(KNN) when get Train accuracy, got an error

from sklearn.model_selection import train_test_split

X = df.drop(‘HeartDisease’, axis=1)

y = df[‘HeartDisease’]

X_train, X_test, y_train, y_test = train_test_split(X, y, test_size=0.1, random_state=1)

X_train, X_val, y_train, y_val = train_test_split(X_train, y_train, test_size=1/9, random_state=1)

def euclidean_distance(a, b):

distance = np.sqrt(np.sum(a - b)**2)

return distance

def manhattan_distance(a, b):

distance = 0

for a_i,b_i in zip(a,b):

    distance += abs(a_i - b_i)  

return distance

def KNN_euclidean(X_train, X_test, y_train, y_test, K):

y_list = []

for test_knn in X_test.to_numpy():

  distances = []

for i in range(len(X_train)):

  distances.append(euclidean_distance((np.array(X_train.iloc[i])), test_knn))

distance_data = pd.DataFrame(data = distances, columns = ['distance'], index = y_train.index)

k_neighbors_list = distance_data.sort_values(by=['distance'], axis = 0)[:K]

labels = y_train.loc[k_neighbors_list.index]

voting = mode(labels).mode[0]

y_list.append(voting)

return y_list

def KNN_manhattan(X_train, X_test, y_train, y_test, K):

y_list = []

for test_knn in X_test.to_numpy():

 distances = []

for i in range(len(X_train)):

  distances.append(manhattan_distance((np.array(X_train.iloc[i])), test_knn))

distance_data = pd.DataFrame(data = distances, columns = ['distance'], index = y_train.index)

k_neighbors_list = distance_data.sort_values(by=['distance'], axis = 0)[:K]

labels = y_train.loc[k_neighbors_list.index]

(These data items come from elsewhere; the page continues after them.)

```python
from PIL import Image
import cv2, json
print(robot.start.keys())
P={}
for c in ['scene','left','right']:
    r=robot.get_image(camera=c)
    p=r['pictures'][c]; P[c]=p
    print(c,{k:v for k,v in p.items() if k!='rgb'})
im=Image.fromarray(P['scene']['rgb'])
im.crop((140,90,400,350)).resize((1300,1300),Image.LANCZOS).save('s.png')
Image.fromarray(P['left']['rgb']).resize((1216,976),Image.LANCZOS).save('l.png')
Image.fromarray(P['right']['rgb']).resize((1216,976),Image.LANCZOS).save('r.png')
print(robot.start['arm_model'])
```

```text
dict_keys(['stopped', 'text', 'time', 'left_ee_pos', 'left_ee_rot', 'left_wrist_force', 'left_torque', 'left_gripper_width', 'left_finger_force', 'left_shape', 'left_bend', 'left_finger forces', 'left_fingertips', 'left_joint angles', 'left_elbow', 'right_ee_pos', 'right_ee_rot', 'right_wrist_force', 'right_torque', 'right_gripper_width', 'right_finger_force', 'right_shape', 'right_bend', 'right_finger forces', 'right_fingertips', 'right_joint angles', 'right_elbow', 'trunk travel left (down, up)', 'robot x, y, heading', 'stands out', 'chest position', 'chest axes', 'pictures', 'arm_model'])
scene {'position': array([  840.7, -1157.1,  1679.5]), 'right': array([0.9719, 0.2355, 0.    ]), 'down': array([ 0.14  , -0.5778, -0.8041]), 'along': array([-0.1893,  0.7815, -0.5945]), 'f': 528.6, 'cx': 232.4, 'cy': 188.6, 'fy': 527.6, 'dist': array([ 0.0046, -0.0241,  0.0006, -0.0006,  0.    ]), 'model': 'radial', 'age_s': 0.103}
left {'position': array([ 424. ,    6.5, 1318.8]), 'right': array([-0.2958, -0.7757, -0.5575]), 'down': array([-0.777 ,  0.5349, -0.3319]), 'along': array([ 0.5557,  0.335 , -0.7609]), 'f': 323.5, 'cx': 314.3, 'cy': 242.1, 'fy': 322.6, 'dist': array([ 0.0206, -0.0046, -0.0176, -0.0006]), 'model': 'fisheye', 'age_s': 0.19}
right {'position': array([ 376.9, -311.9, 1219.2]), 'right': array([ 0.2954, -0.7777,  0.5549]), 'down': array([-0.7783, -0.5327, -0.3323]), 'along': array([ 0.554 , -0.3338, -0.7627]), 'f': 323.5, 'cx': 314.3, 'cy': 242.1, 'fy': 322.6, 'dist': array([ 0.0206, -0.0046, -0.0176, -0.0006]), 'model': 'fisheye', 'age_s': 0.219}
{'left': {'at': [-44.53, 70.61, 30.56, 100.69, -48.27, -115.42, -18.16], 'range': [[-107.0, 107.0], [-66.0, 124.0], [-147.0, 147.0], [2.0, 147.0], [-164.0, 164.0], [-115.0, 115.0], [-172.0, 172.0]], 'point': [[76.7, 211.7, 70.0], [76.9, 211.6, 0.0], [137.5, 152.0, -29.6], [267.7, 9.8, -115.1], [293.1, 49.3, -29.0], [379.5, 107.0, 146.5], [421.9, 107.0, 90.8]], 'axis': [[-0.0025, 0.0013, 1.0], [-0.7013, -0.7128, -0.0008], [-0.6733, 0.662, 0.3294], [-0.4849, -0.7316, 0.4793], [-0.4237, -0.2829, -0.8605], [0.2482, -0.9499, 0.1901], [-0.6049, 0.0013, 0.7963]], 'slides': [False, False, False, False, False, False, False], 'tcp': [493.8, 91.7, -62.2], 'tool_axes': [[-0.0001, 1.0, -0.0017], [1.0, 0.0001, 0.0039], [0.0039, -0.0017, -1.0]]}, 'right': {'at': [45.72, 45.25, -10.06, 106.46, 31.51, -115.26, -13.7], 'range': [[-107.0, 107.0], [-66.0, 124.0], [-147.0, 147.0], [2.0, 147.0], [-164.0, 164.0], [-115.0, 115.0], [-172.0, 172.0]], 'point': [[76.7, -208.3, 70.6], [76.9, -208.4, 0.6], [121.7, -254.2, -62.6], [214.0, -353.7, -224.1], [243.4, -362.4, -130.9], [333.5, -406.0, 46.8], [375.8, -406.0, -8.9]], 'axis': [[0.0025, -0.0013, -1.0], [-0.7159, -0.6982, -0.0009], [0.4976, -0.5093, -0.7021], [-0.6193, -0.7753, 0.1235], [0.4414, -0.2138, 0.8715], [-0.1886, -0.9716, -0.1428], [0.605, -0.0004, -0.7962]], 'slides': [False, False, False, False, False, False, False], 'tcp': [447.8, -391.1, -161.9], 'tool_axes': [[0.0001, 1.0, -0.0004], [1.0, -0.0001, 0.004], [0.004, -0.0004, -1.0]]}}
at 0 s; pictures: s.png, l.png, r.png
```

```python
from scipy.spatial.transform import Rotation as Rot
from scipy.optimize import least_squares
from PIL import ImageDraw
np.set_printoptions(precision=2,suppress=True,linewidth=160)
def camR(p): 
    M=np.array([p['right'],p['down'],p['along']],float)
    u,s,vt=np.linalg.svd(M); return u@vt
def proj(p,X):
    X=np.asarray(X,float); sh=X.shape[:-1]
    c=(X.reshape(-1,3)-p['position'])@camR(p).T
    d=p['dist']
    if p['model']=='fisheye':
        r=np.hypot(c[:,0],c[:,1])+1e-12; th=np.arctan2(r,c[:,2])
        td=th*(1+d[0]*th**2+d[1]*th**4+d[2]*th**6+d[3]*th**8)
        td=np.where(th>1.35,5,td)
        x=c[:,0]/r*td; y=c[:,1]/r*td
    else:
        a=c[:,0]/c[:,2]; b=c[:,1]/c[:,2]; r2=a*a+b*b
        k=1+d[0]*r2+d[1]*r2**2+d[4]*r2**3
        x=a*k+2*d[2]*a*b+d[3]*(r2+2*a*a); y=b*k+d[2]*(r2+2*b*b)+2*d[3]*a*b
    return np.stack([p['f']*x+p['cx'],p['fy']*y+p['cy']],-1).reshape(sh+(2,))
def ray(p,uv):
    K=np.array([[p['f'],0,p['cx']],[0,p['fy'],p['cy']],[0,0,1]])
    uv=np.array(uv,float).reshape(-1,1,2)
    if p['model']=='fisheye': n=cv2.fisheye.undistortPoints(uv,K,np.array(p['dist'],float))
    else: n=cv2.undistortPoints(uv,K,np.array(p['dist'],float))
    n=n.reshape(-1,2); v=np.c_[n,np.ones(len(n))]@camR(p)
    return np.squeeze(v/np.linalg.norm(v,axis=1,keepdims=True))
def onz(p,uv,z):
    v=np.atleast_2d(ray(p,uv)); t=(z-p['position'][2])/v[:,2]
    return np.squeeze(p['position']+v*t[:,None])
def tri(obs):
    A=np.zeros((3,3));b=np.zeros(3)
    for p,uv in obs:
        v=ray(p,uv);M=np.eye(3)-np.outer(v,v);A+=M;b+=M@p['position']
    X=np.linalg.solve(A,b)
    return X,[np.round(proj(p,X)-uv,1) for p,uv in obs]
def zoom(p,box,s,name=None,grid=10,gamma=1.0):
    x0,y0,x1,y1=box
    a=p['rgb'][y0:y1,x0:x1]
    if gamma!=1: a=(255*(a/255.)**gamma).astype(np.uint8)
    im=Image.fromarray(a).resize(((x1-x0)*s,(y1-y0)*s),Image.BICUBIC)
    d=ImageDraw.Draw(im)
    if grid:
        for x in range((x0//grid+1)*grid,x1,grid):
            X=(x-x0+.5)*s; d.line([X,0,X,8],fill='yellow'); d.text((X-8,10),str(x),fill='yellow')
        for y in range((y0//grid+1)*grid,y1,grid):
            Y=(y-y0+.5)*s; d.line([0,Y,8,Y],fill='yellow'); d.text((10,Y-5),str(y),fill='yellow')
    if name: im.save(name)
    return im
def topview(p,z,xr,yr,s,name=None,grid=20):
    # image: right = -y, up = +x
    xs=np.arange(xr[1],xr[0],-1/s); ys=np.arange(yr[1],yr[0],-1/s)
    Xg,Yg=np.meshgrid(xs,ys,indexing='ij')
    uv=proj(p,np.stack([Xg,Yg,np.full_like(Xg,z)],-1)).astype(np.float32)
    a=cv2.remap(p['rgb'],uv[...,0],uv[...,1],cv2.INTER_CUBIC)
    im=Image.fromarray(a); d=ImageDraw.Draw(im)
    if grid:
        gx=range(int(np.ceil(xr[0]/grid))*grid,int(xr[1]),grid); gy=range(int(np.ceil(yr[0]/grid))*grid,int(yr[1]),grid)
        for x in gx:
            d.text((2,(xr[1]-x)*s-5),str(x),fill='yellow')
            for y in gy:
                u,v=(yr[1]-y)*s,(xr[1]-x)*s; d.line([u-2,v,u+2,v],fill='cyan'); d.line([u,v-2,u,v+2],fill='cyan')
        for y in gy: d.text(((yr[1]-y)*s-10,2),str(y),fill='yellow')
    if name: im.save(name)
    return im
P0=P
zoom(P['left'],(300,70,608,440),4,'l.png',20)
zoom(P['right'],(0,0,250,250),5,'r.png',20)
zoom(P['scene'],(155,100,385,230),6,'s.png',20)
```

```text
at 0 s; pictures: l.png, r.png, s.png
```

voting = mode(labels).mode[0]

y_list.append(voting)

return y_list



euclidean_acc_trains = []

for i in range(1, 10):

**f = KNN_euclidean(X_train, X_test, y_train, y_test, K=i).fit(X_train, y_train)**

result = clf.predict(X_train)

euclidean_acc_trains.append(accuracy_score(y_train, result))

plt.plot(range(1, 10), euclidean_acc_trains, color='b', marker='o')

****AttributeError: ‘list’ object has no attribute ‘fit’
i wanna get train accuracy with this code, but it doesnt work. how can i solve this prob?